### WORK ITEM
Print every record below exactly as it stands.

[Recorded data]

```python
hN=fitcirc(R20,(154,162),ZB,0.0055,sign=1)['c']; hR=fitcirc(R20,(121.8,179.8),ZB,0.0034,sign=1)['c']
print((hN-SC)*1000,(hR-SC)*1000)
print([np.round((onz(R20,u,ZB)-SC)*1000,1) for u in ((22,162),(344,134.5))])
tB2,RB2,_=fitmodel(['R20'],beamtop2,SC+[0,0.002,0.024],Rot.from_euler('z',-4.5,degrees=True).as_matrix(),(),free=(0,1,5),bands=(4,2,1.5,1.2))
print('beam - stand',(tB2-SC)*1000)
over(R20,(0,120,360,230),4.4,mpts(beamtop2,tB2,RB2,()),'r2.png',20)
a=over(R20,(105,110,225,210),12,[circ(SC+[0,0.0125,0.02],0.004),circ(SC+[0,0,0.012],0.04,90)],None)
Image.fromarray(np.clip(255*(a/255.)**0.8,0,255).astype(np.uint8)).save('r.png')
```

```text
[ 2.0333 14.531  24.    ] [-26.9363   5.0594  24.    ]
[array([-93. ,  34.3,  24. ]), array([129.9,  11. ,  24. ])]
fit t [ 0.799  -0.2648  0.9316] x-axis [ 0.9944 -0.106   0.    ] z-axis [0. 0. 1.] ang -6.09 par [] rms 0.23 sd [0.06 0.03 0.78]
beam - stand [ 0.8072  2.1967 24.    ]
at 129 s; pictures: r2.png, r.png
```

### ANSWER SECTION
```python
hN=fitcirc(R20,(154,162),ZB,0.0055,sign=1)['c']; hR=fitcirc(R20,(121.8,179.8),ZB,0.0034,sign=1)['c']
print((hN-SC)*1000,(hR-SC)*1000)
print([np.round((onz(R20,u,ZB)-SC)*1000,1) for u in ((22,162),(344,134.5))])
tB2,RB2,_=fitmodel(['R20'],beamtop2,SC+[0,0.002,0.024],Rot.from_euler('z',-4.5,degrees=True).as_matrix(),(),free=(0,1,5),bands=(4,2,1.5,1.2))
print('beam - stand',(tB2-SC)*1000)
over(R20,(0,120,360,230),4.4,mpts(beamtop2,tB2,RB2,()),'r2.png',20)
a=over(R20,(105,110,225,210),12,[circ(SC+[0,0.0125,0.02],0.004),circ(SC+[0,0,0.012],0.04,90)],None)
Image.fromarray(np.clip(255*(a/255.)**0.8,0,255).astype(np.uint8)).save('r.png')
```

```text
[ 2.0333 14.531  24.    ] [-26.9363   5.0594  24.    ]
[array([-93. ,  34.3,  24. ]), array([129.9,  11. ,  24. ])]
fit t [ 0.799  -0.2648  0.9316] x-axis [ 0.9944 -0.106   0.    ] z-axis [0. 0. 1.] ang -6.09 par [] rms 0.23 sd [0.06 0.03 0.78]
beam - stand [ 0.8072  2.1967 24.    ]
at 129 s; pictures: r2.png, r.png
```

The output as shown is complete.